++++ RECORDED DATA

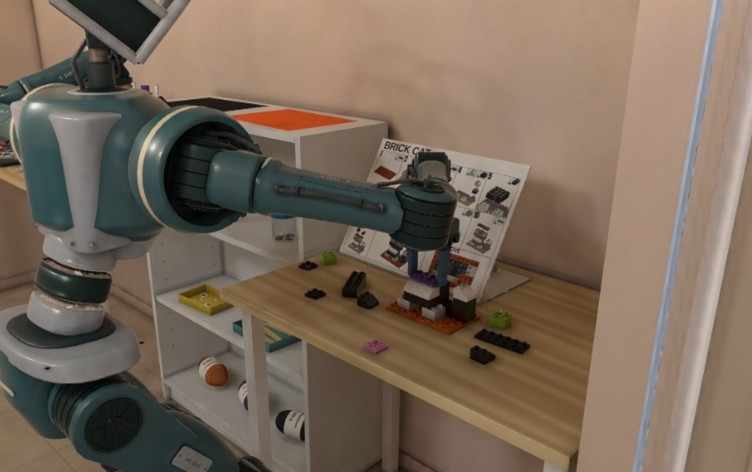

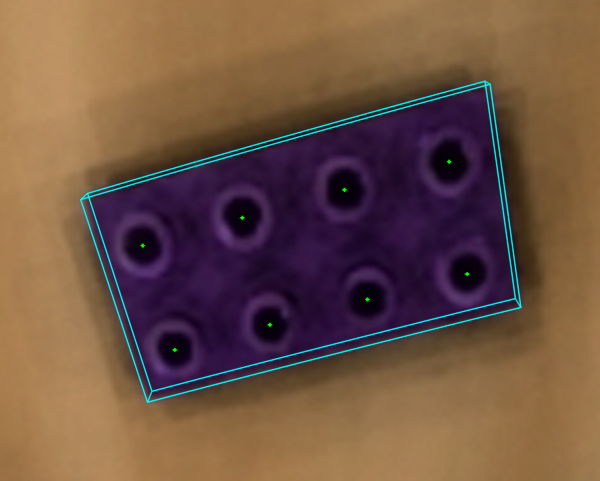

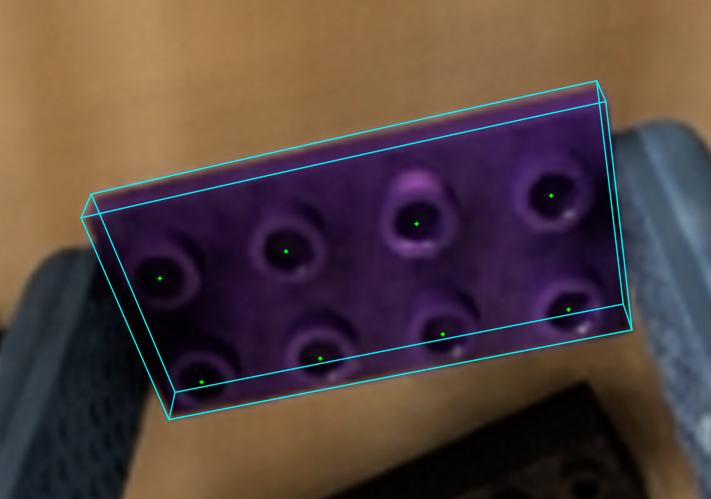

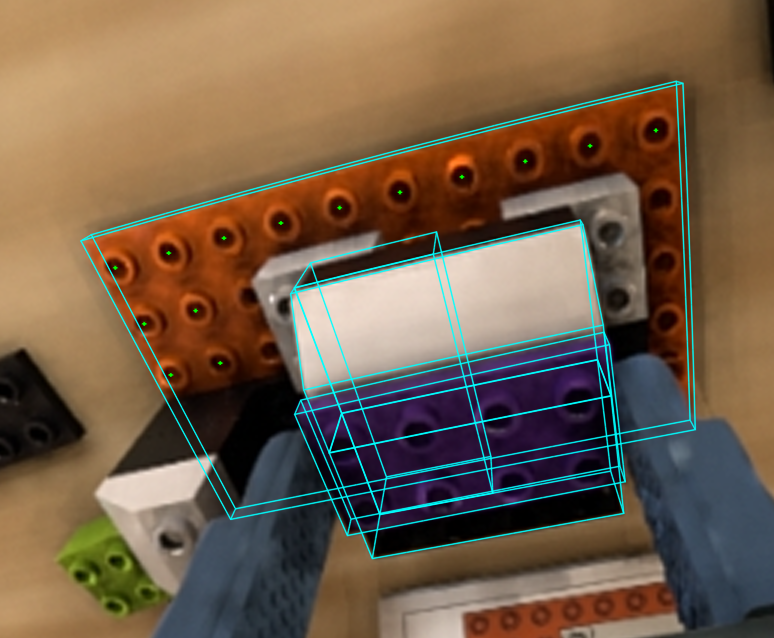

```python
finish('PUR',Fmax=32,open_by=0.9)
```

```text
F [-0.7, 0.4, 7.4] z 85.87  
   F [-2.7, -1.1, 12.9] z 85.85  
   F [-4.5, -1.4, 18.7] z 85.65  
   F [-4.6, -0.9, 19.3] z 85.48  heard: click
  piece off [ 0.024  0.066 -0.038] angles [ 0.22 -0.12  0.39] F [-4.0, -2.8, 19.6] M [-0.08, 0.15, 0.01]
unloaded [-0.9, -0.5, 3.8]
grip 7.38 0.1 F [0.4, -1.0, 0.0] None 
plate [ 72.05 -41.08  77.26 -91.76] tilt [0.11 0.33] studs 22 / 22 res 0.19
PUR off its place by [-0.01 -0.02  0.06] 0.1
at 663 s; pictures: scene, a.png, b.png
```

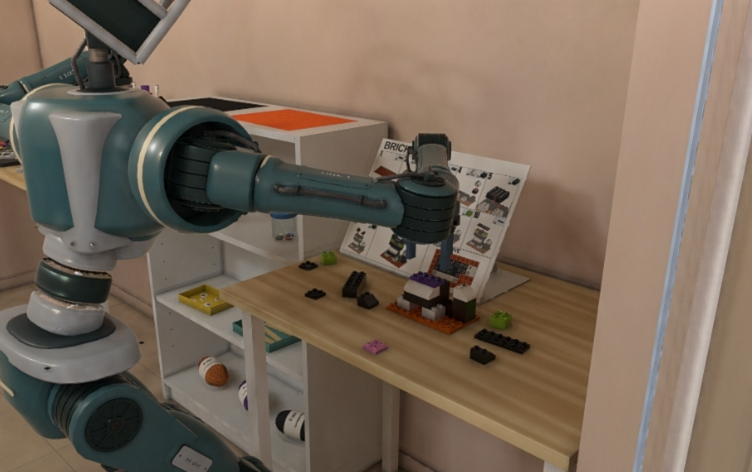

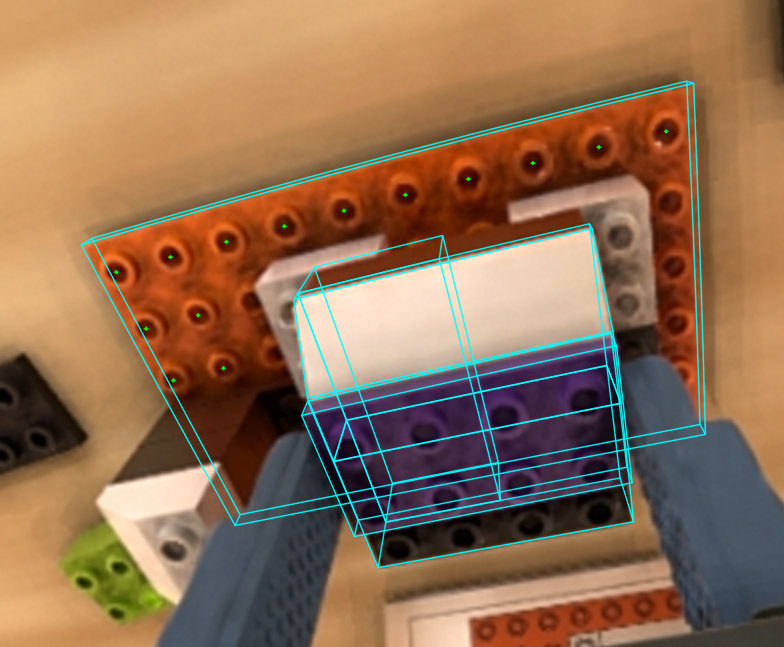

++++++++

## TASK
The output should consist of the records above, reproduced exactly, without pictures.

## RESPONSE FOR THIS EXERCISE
```python
finish('PUR',Fmax=32,open_by=0.9)
```

```text
F [-0.7, 0.4, 7.4] z 85.87  
   F [-2.7, -1.1, 12.9] z 85.85  
   F [-4.5, -1.4, 18.7] z 85.65  
   F [-4.6, -0.9, 19.3] z 85.48  heard: click
  piece off [ 0.024  0.066 -0.038] angles [ 0.22 -0.12  0.39] F [-4.0, -2.8, 19.6] M [-0.08, 0.15, 0.01]
unloaded [-0.9, -0.5, 3.8]
grip 7.38 0.1 F [0.4, -1.0, 0.0] None 
plate [ 72.05 -41.08  77.26 -91.76] tilt [0.11 0.33] studs 22 / 22 res 0.19
PUR off its place by [-0.01 -0.02  0.06] 0.1
at 663 s; pictures: scene, a.png, b.png
```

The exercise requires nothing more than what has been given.